Nieuwe theorie: Daarom bevriest warm water sneller dan koud water
Sinds het verschijnsel meer dan 50 jaar geleden werd belicht vragen wetenschappers zich af waarom warm water in bepaalde gevallen sneller bevriest dan koud water. Na nieuw onderzoek hoeven natuurkundigen zich er niet meer het hoofd over te breken.

Al ruim 50 jaar vragen wetenschappers zich af waarom warm water in bepaalde gevallen sneller bevriest dan koud water. Nu hebben ze het antwoord mogelijk gevonden.
In 1963 ontdekte een Tanzaniaanse scholier, Erasto Mpemba, wat warm water in sommige gevallen sneller bevriest dan koud water.

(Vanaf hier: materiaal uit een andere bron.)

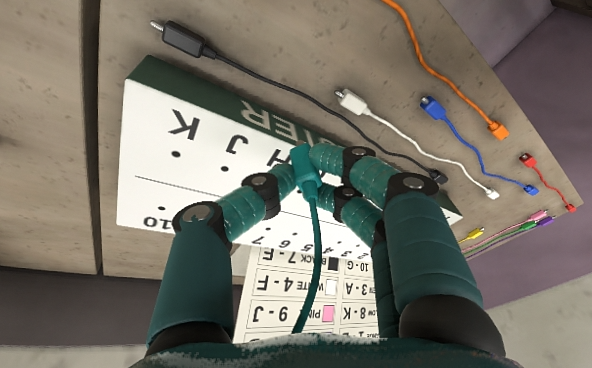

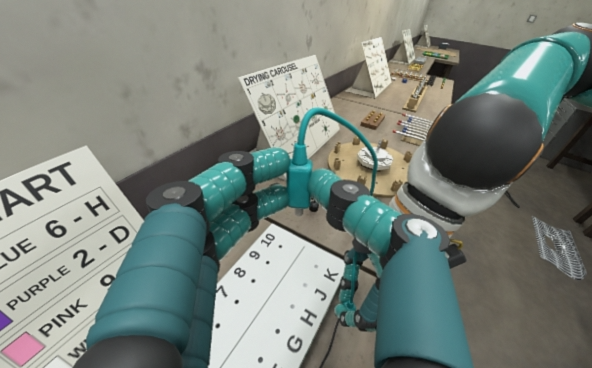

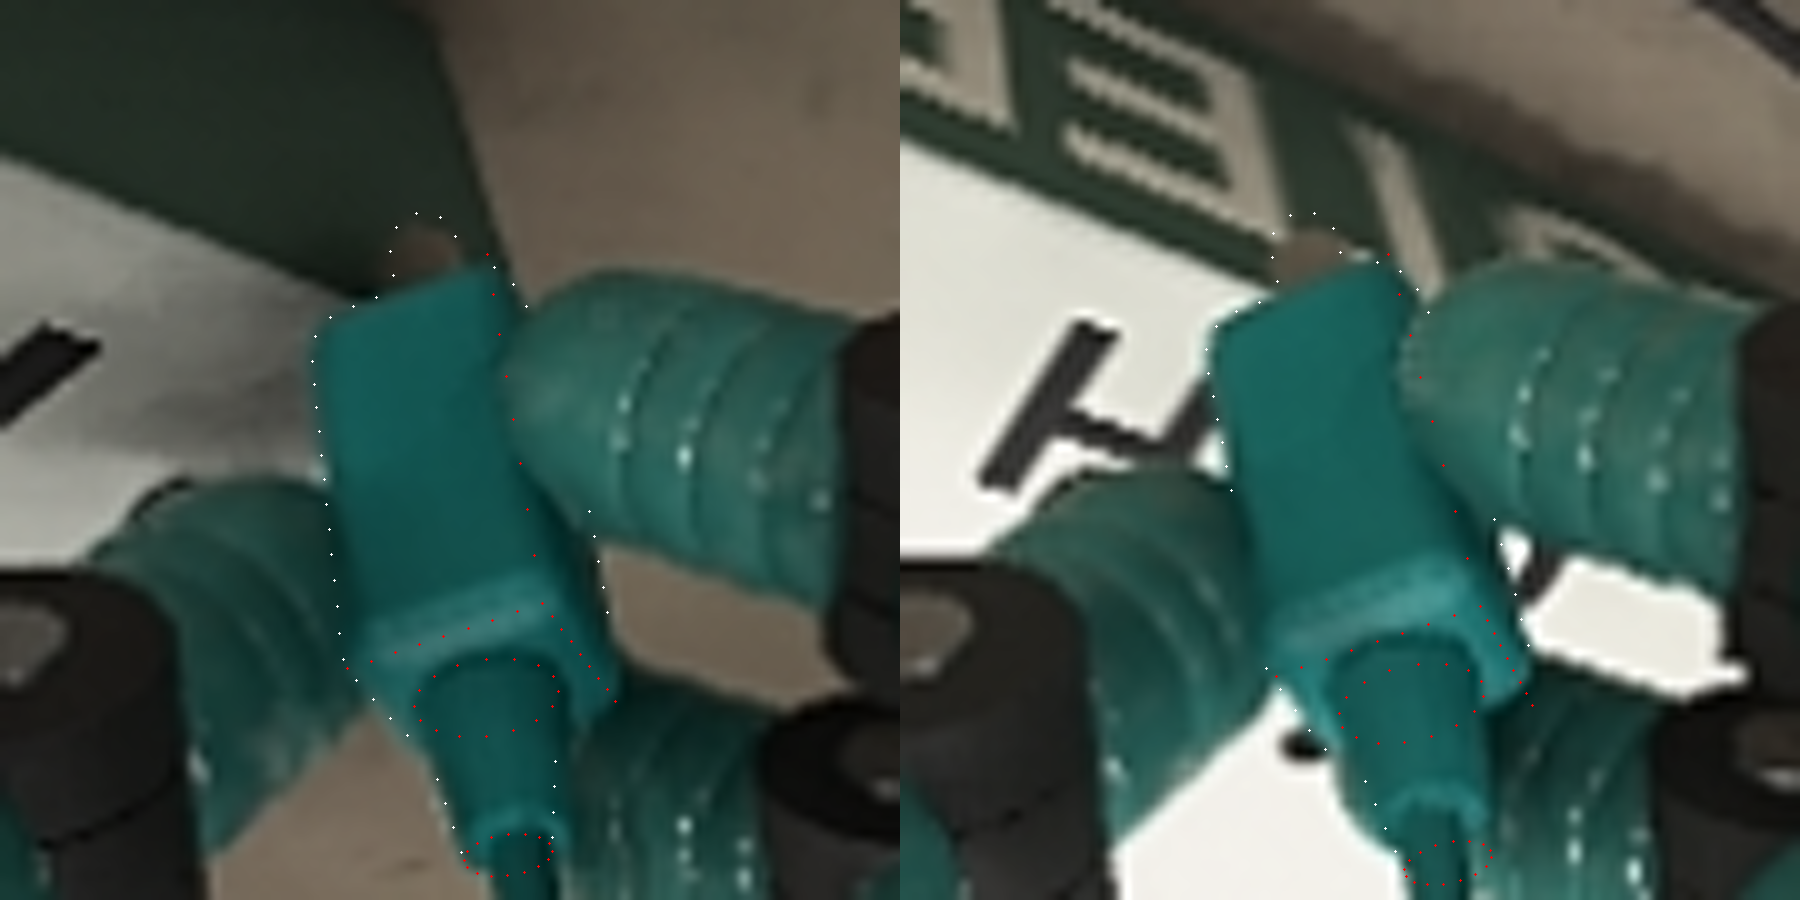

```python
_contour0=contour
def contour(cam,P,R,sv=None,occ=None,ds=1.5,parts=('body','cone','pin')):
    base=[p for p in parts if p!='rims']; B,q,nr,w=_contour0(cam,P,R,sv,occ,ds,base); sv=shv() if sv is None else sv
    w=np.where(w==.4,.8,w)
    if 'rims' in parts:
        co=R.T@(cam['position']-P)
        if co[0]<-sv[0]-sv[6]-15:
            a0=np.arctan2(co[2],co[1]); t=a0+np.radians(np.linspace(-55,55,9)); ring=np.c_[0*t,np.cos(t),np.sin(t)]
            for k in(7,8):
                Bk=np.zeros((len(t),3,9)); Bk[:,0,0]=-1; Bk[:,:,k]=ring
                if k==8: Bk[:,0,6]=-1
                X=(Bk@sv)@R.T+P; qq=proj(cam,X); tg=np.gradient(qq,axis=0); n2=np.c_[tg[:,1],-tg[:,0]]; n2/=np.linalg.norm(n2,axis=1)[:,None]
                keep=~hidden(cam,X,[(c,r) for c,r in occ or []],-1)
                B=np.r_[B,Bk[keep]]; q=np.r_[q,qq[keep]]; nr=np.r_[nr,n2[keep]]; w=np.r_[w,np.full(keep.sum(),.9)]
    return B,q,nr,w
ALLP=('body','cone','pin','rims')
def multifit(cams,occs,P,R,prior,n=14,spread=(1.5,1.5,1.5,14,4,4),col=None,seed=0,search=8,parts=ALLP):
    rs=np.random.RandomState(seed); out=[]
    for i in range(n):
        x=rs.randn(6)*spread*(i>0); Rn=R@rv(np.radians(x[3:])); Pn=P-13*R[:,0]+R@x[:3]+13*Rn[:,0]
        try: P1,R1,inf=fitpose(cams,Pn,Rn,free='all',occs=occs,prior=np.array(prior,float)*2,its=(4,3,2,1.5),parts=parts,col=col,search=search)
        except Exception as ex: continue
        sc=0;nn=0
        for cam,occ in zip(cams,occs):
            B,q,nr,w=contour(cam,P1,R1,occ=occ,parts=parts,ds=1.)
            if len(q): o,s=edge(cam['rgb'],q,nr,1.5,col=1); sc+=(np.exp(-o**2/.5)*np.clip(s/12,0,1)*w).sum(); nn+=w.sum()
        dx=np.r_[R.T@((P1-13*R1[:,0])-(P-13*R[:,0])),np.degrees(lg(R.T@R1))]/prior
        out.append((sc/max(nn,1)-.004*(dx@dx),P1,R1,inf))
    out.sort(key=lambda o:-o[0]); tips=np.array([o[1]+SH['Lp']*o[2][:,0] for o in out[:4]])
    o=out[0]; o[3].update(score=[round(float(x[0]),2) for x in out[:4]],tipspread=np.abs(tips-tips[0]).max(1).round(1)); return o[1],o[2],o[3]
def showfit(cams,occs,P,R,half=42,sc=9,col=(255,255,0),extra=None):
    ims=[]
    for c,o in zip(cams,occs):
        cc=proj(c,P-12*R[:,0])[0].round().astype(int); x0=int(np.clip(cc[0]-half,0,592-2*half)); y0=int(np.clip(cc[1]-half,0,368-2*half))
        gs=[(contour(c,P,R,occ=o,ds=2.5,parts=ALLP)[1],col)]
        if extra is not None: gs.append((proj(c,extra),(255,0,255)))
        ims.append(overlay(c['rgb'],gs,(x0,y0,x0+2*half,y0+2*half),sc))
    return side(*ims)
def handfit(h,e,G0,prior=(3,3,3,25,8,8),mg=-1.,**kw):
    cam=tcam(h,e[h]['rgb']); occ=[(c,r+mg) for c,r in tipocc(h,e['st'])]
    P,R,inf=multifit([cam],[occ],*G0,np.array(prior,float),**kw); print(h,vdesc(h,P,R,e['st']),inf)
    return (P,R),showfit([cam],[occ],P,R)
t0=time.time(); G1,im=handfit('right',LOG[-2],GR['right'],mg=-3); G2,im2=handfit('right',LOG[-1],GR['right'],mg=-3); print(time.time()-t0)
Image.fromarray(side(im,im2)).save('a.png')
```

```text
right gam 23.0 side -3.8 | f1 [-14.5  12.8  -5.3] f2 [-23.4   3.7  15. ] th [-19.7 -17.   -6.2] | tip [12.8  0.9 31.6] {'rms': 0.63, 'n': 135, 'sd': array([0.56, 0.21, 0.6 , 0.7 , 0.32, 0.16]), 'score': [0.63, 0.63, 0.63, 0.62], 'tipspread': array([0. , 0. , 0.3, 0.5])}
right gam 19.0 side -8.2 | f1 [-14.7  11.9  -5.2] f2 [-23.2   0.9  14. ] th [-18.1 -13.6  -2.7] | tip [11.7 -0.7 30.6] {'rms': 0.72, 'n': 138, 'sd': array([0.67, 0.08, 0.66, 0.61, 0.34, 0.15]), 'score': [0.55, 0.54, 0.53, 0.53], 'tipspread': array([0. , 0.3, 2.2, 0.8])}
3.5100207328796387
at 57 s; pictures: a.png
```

Het verschijnsel boeide hem zo dat hij zes jaar later, met behulp van een hoogleraar natuurkunde, een wetenschappelijk artikel publiceerde en het fenomeen het 'Mpemba-effect' noemde.
De verklaring hebben ze nooit gevonden, en het vraagstuk heeft natuurkundigen sindsdien de nodige hoofdbrekens gekost. Maar nu hebben wetenschappers van de Southern Methodist University in Texas een onderzoek gepubliceerd dat een antwoord probeert te geven.
Waterstofbruggen zijn de oorzaak
De onderzoekers denken dat de oplossing gezocht moet worden in de waterstofbruggen, die de watermoleculen bijeenhouden.
Tegenover ScienceNews verklaart Dieter Cremer – een van de wetenschappers achter het onderzoek – dat zwakke waterstofbruggen breken bij hoge temperaturen.
Daardoor vormen groepen moleculen de kristalachtige structuur die water in vaste vorm – ijs – kenmerkt.
Meerdere theorieën
Maar al biedt de theorie van Dieter Cremer een verklaring voor het verschijnsel, niets is nog zeker.
In 2012 schreef The Royal Society of Chemistry een prijsvraag uit om de beste verklaring van het verschijnsel te vinden, waarop duizenden voorstellen binnenstroomden.
De winnaar was een onderzoeksassistent van de universiteit van Zagreb, die een theorie overlegde waarin zogeheten convectie, het proces waarbij warmte zich van de ene plek naar de andere verplaatst, de oorzaak was van de snelle bevriezing.